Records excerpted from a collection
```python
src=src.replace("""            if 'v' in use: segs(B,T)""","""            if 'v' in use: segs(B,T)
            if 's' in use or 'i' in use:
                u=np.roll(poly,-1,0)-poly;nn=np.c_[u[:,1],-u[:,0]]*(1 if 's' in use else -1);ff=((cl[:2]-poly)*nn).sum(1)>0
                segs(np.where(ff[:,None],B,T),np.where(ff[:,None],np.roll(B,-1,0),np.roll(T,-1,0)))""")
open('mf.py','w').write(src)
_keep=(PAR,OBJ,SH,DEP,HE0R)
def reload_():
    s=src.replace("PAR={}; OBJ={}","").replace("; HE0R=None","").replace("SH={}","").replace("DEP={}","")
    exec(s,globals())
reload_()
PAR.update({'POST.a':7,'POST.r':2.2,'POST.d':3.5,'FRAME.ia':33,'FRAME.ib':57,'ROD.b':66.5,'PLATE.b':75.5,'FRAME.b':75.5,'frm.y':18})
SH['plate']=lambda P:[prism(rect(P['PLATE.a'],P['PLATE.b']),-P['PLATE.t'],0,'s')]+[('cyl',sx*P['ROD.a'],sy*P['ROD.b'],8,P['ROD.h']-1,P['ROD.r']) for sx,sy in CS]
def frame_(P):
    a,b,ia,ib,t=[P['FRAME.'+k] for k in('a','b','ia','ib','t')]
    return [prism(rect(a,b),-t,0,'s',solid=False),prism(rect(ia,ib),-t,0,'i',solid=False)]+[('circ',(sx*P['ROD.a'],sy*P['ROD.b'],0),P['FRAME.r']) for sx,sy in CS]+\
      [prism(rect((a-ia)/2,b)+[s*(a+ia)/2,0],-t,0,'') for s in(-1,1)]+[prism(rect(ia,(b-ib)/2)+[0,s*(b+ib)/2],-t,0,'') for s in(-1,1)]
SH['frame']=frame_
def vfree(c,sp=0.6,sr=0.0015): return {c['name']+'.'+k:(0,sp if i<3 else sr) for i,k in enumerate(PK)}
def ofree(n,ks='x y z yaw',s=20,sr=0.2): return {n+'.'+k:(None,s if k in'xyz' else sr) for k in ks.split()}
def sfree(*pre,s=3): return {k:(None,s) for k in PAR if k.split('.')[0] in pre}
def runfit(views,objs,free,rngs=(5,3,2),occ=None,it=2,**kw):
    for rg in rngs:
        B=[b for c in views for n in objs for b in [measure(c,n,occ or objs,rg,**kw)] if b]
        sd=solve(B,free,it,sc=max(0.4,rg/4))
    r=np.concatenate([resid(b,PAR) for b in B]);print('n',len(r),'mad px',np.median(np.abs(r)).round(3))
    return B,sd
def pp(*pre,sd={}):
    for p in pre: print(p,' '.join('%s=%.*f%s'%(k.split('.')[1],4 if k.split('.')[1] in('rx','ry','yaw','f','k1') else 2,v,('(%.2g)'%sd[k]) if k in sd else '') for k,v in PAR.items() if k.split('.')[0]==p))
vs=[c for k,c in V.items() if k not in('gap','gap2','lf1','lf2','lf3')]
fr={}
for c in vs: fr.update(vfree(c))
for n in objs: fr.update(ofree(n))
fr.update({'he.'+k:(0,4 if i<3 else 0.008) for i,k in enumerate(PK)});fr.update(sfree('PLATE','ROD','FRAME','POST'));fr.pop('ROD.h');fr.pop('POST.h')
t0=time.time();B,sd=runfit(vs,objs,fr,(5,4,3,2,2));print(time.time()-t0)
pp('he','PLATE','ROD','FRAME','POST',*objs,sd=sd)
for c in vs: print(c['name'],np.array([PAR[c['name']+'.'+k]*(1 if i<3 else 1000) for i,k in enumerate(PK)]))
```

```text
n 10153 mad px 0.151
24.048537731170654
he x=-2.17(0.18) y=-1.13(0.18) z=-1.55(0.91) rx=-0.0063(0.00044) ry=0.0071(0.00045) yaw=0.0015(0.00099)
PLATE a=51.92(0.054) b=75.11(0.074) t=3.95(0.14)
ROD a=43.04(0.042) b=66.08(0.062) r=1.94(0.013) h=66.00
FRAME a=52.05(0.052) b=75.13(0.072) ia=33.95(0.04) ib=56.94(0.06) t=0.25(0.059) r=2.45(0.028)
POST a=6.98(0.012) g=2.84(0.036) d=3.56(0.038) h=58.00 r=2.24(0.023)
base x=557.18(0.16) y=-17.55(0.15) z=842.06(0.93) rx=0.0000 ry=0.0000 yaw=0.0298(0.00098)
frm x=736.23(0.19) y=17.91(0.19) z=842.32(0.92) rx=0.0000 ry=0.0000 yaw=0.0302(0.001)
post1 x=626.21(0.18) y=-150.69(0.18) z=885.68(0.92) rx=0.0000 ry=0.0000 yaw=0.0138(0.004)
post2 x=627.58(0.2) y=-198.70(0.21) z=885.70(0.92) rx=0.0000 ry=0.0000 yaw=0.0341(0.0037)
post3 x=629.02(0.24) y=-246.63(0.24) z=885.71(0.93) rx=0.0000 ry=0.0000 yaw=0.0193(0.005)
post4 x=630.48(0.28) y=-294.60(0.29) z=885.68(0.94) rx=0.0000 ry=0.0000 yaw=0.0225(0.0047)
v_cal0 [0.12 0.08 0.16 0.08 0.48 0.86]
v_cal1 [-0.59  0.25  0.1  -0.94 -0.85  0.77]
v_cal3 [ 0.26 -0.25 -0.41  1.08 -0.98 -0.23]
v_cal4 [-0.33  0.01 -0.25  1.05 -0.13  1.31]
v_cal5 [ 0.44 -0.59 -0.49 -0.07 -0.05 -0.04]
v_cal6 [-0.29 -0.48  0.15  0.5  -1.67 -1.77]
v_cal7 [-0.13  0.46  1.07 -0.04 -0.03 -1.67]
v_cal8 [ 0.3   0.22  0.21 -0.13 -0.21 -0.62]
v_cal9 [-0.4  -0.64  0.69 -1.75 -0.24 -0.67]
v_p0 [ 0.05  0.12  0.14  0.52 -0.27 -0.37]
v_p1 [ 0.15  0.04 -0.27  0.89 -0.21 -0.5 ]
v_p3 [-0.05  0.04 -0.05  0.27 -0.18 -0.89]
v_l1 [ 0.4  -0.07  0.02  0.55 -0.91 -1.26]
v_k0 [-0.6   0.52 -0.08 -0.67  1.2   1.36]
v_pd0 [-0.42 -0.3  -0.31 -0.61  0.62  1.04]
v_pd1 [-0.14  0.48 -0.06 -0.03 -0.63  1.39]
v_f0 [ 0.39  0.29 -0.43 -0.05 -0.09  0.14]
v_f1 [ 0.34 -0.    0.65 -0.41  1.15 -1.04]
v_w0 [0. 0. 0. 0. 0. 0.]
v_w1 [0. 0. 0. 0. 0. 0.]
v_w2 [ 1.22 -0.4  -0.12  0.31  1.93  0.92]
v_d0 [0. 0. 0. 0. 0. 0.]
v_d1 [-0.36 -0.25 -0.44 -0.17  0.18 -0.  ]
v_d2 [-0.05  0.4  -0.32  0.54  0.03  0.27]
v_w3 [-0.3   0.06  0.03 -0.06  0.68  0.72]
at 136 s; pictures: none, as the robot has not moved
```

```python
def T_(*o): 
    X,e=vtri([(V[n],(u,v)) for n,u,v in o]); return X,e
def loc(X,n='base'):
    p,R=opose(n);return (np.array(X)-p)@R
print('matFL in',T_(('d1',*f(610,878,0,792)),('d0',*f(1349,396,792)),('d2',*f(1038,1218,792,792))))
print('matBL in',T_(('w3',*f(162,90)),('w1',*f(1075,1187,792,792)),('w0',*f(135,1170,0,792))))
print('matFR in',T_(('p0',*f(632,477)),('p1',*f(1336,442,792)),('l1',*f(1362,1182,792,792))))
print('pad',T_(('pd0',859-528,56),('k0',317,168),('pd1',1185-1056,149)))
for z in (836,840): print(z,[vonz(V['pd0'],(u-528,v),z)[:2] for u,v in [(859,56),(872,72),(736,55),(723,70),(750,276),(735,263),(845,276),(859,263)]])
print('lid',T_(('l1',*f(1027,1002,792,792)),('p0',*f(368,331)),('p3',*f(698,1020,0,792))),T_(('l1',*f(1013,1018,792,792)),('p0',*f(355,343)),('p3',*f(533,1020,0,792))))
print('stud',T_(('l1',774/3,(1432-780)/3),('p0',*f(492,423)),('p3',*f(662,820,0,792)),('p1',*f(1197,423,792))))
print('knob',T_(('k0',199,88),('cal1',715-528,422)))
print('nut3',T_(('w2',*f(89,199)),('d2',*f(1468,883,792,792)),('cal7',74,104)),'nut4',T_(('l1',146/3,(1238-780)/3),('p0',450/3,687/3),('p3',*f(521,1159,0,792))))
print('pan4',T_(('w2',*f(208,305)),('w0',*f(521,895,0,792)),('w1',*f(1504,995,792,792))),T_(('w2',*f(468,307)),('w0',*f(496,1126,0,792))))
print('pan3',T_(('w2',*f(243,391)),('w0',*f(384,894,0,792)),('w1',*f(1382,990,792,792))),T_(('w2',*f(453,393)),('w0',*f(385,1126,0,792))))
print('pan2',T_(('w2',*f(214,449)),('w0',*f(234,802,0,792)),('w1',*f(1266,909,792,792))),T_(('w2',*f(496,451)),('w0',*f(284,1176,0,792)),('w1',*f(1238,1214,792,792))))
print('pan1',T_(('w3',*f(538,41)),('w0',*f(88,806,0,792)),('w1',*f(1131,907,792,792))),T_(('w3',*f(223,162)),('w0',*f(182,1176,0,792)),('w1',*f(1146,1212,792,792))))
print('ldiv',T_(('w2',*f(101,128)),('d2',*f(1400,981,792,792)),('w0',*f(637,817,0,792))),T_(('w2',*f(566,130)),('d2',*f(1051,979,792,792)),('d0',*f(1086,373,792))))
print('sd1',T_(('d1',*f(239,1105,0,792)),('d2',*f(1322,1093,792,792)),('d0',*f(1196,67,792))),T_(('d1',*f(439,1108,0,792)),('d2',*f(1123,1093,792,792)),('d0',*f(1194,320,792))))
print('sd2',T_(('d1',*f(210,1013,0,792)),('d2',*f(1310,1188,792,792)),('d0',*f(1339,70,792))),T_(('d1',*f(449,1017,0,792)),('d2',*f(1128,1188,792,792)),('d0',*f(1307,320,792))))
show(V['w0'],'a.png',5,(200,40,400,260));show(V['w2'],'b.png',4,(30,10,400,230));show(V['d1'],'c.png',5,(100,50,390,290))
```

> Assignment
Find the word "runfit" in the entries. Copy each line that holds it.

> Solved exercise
def runfit(views,objs,free,rngs=(5,3,2),occ=None,it=2,**kw):
t0=time.time();B,sd=runfit(vs,objs,fr,(5,4,3,2,2));print(time.time()-t0)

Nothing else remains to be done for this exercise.